Ancak bu konuda en uygun çözüm mevcut değil: Jürgen Klopp. Liverpool’da 2026’ya kadar sözleşmesi bulunuyor. Thomas Tuchel de Bayern Münih’e transfer olduğundan beri kadro dışı kaldı. Bu yüzden başkalarının bunu düzeltmesi gerekiyor.


Şu anda pek çok ismin ticareti yapılıyor. t-online, hangi antrenörün oyunculardan ve taraftarlardan en büyük desteği alacağını ve iyimserlik ruhunu ateşleyebileceğini kontrol ediyor.

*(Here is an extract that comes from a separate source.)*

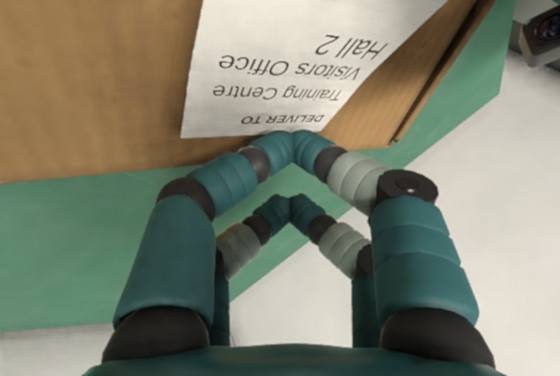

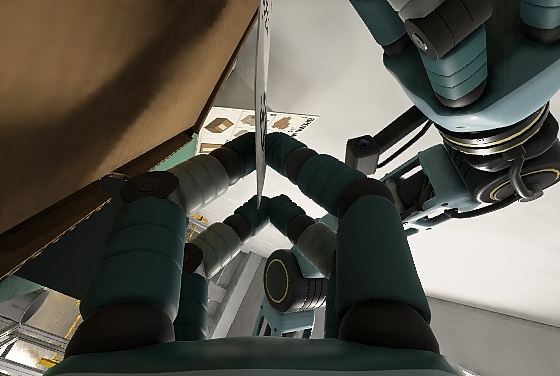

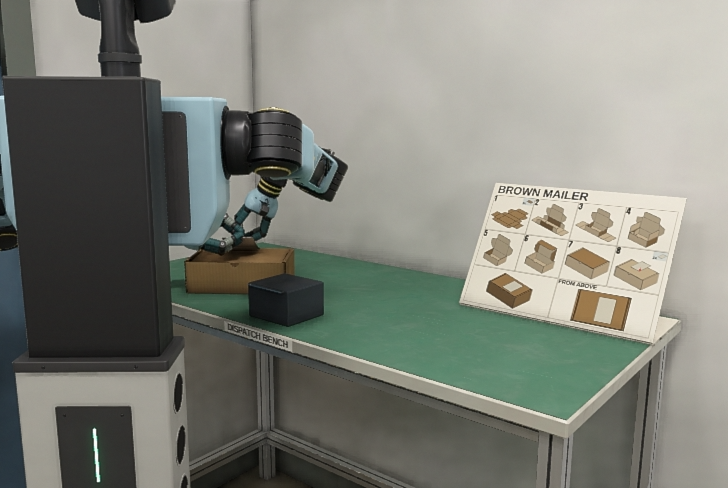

Rudi Völler: DFB spor direktörü, Hannes Wolf ve Sandro Wagner ile birlikte Salı günü Fransa’ya karşı oynanacak maçın sorumluluğunu geçici olarak devralacak. Ya da belki daha uzun? Völler daha önce de Alman futbolunun kötü durumda olduğu bir dönemde oradaydı. 2000 yılında takım patronu oldu ve sadece iki yıl sonra milli takımı Dünya Kupası finaline (Brezilya’ya karşı 0-2) taşıdı. Takım ve taraftarlar arasındaki duruşu kesinlikle iyi olurdu. Ancak Völler’in, uzun vadeli bir perspektife sahip alternatiflerin bulunmaması nedeniyle az çok Bierhoff’un halefi olarak sunulmasının ardından bu çözümün halk tarafından nasıl algılanacağını zaman gösterecek. Ancak Pazartesi günkü basın toplantısında daha uzun süre kalma ihtimalini reddetti. Fransa’ya yönelik operasyon “tek seferlik” bir operasyondu.


Julian Nagelsmann: Tartışmada bariz bir isim. Çünkü: Henüz 36 yaşında olmasına rağmen yedi yıllık Bundesliga tecrübesini de yanında getiriyor. İki büyük kulübe, Bayern ve Leipzig’e koçluk yaptı. Hemen hazır olacak, Bayern günlerinden beri milli takımın çekirdeğini biliyor ve diğer şeylerin yanı sıra Joshua Kimmich gibi takımda harika bir savunucuya sahip olacaktı. İletişimsel tarzıyla hem oyuncuları hem de taraftarları duygusallaştırabiliyor.


Matthias Sammer: 1996 Avrupa şampiyonu, uzun süredir koçluk işinin dışında, artık sadece TV uzmanı ve BVB’de danışman olarak çalışıyor. Ancak: Giderek daha fazla eski milli oyuncu, 56 yaşındaki futbolcunun yeni milli teknik direktör olması lehine konuşuyor. Kevin Kuranyi şunları söyledi: “Tercih ettiğim aday Matthias Sammer olacaktır çünkü o, Alman takımının şu anda eksik olduğu şeylerin çoğunu bünyesinde barındırıyor.” Gerald Asamoah’a göre Sammer “mevcut duruma kesinlikle çok uygun ve tanınan, doğrudan yeni dürtüler sağlayabilecek bir kişilik olacaktır.”


Lothar Matthäus ayrıca Sammer hakkında şu cümleyle insanların ayağa kalkmasını ve dikkatini çekmesini sağladı: “Matthias Sammer’in milli takımı devralmaya hazır olduğunu biliyorum.” Sammer’in 2005’ten bu yana teknik direktör olarak çalışmamasını bir sorun olarak görmüyor: “Matthias yeterince yakın. Son yıllarda neredeyse her gün futbolu takip ediyor. Oyuncuları kendi yöntemiyle idare edebileceğini düşünüyorum. ” Sammer geçtiğimiz günlerde Süddeutsche Zeitung’a verdiği bir röportajda, kendi ülkesindeki Avrupa Şampiyonası’na kadar milli antrenörlük görevini reddetti. Spor Bilgi Servisi (SID) de artık Sammer’in işle ilgilenmediğini bilmek istiyor. Ancak gerçek şu ki Sammer, uzmanlığı ve tecrübesi nedeniyle oyuncular ve taraftarlar tarafından eşit derecede kabul görecekti.